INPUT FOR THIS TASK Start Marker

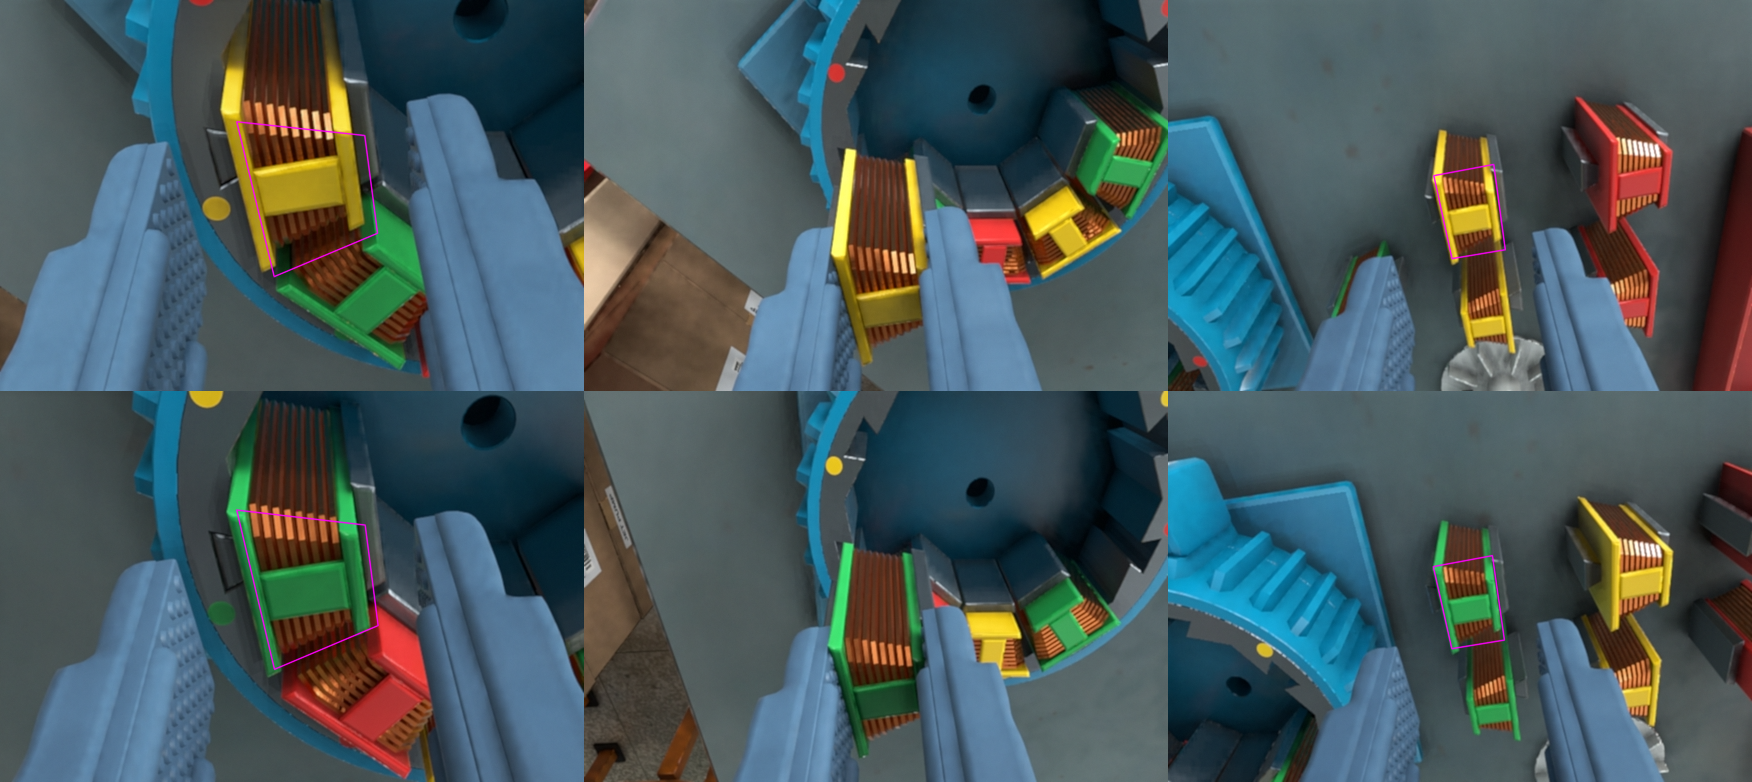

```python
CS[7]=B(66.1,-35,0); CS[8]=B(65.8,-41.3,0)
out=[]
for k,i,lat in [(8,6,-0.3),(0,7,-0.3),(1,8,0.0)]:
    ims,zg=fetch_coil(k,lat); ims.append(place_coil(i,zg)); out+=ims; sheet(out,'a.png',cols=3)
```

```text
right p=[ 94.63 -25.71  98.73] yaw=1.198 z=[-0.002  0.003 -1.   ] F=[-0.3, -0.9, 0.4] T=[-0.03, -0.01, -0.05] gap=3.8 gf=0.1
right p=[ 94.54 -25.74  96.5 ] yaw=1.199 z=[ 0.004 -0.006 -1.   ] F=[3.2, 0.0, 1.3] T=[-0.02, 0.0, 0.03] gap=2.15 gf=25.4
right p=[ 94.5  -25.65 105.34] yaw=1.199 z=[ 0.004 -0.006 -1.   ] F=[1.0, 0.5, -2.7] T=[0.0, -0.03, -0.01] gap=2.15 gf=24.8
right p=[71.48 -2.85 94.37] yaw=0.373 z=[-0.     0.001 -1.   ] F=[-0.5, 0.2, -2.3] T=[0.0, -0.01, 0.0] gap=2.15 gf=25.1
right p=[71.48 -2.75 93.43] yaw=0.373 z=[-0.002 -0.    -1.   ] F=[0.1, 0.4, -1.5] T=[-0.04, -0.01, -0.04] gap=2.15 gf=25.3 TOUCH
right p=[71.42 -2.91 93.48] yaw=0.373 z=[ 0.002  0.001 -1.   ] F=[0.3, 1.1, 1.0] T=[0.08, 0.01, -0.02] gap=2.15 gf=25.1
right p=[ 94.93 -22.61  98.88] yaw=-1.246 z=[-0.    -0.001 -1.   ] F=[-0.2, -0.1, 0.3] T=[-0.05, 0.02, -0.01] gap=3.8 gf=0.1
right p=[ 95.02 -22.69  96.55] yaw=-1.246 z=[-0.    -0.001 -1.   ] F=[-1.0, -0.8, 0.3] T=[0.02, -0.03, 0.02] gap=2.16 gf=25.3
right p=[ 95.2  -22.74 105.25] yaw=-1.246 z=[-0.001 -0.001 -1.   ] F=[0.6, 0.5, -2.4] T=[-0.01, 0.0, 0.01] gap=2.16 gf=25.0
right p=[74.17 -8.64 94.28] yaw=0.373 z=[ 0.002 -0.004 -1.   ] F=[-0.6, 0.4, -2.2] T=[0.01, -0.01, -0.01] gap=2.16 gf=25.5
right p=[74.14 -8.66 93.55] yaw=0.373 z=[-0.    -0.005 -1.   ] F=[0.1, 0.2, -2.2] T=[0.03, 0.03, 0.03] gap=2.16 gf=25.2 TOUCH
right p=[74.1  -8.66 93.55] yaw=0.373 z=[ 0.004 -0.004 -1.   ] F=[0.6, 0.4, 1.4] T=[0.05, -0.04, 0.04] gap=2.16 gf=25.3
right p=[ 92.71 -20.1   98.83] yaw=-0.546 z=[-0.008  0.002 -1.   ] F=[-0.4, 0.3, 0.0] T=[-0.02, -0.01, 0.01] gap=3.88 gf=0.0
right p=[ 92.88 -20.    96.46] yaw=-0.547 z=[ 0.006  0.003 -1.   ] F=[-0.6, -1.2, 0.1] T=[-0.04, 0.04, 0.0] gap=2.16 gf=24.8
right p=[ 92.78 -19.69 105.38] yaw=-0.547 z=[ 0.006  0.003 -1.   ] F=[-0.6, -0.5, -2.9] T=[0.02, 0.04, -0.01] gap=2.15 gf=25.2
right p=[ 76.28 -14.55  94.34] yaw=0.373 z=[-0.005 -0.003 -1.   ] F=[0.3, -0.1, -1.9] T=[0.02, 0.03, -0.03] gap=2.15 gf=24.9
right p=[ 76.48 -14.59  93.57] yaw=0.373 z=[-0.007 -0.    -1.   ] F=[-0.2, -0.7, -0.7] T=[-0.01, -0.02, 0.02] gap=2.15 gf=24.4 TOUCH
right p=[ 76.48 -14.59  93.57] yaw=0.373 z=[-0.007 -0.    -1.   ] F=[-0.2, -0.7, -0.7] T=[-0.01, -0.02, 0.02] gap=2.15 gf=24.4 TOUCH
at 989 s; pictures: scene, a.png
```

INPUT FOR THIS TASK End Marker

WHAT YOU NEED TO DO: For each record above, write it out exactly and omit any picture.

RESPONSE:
```python
CS[7]=B(66.1,-35,0); CS[8]=B(65.8,-41.3,0)
out=[]
for k,i,lat in [(8,6,-0.3),(0,7,-0.3),(1,8,0.0)]:
    ims,zg=fetch_coil(k,lat); ims.append(place_coil(i,zg)); out+=ims; sheet(out,'a.png',cols=3)
```

```text
right p=[ 94.63 -25.71  98.73] yaw=1.198 z=[-0.002  0.003 -1.   ] F=[-0.3, -0.9, 0.4] T=[-0.03, -0.01, -0.05] gap=3.8 gf=0.1
right p=[ 94.54 -25.74  96.5 ] yaw=1.199 z=[ 0.004 -0.006 -1.   ] F=[3.2, 0.0, 1.3] T=[-0.02, 0.0, 0.03] gap=2.15 gf=25.4
right p=[ 94.5  -25.65 105.34] yaw=1.199 z=[ 0.004 -0.006 -1.   ] F=[1.0, 0.5, -2.7] T=[0.0, -0.03, -0.01] gap=2.15 gf=24.8
right p=[71.48 -2.85 94.37] yaw=0.373 z=[-0.     0.001 -1.   ] F=[-0.5, 0.2, -2.3] T=[0.0, -0.01, 0.0] gap=2.15 gf=25.1
right p=[71.48 -2.75 93.43] yaw=0.373 z=[-0.002 -0.    -1.   ] F=[0.1, 0.4, -1.5] T=[-0.04, -0.01, -0.04] gap=2.15 gf=25.3 TOUCH
right p=[71.42 -2.91 93.48] yaw=0.373 z=[ 0.002  0.001 -1.   ] F=[0.3, 1.1, 1.0] T=[0.08, 0.01, -0.02] gap=2.15 gf=25.1
right p=[ 94.93 -22.61  98.88] yaw=-1.246 z=[-0.    -0.001 -1.   ] F=[-0.2, -0.1, 0.3] T=[-0.05, 0.02, -0.01] gap=3.8 gf=0.1
right p=[ 95.02 -22.69  96.55] yaw=-1.246 z=[-0.    -0.001 -1.   ] F=[-1.0, -0.8, 0.3] T=[0.02, -0.03, 0.02] gap=2.16 gf=25.3
right p=[ 95.2  -22.74 105.25] yaw=-1.246 z=[-0.001 -0.001 -1.   ] F=[0.6, 0.5, -2.4] T=[-0.01, 0.0, 0.01] gap=2.16 gf=25.0
right p=[74.17 -8.64 94.28] yaw=0.373 z=[ 0.002 -0.004 -1.   ] F=[-0.6, 0.4, -2.2] T=[0.01, -0.01, -0.01] gap=2.16 gf=25.5
right p=[74.14 -8.66 93.55] yaw=0.373 z=[-0.    -0.005 -1.   ] F=[0.1, 0.2, -2.2] T=[0.03, 0.03, 0.03] gap=2.16 gf=25.2 TOUCH
right p=[74.1  -8.66 93.55] yaw=0.373 z=[ 0.004 -0.004 -1.   ] F=[0.6, 0.4, 1.4] T=[0.05, -0.04, 0.04] gap=2.16 gf=25.3
right p=[ 92.71 -20.1   98.83] yaw=-0.546 z=[-0.008  0.002 -1.   ] F=[-0.4, 0.3, 0.0] T=[-0.02, -0.01, 0.01] gap=3.88 gf=0.0
right p=[ 92.88 -20.    96.46] yaw=-0.547 z=[ 0.006  0.003 -1.   ] F=[-0.6, -1.2, 0.1] T=[-0.04, 0.04, 0.0] gap=2.16 gf=24.8
right p=[ 92.78 -19.69 105.38] yaw=-0.547 z=[ 0.006  0.003 -1.   ] F=[-0.6, -0.5, -2.9] T=[0.02, 0.04, -0.01] gap=2.15 gf=25.2
right p=[ 76.28 -14.55  94.34] yaw=0.373 z=[-0.005 -0.003 -1.   ] F=[0.3, -0.1, -1.9] T=[0.02, 0.03, -0.03] gap=2.15 gf=24.9
right p=[ 76.48 -14.59  93.57] yaw=0.373 z=[-0.007 -0.    -1.   ] F=[-0.2, -0.7, -0.7] T=[-0.01, -0.02, 0.02] gap=2.15 gf=24.4 TOUCH
right p=[ 76.48 -14.59  93.57] yaw=0.373 z=[-0.007 -0.    -1.   ] F=[-0.2, -0.7, -0.7] T=[-0.01, -0.02, 0.02] gap=2.15 gf=24.4 TOUCH
at 989 s; pictures: scene, a.png
```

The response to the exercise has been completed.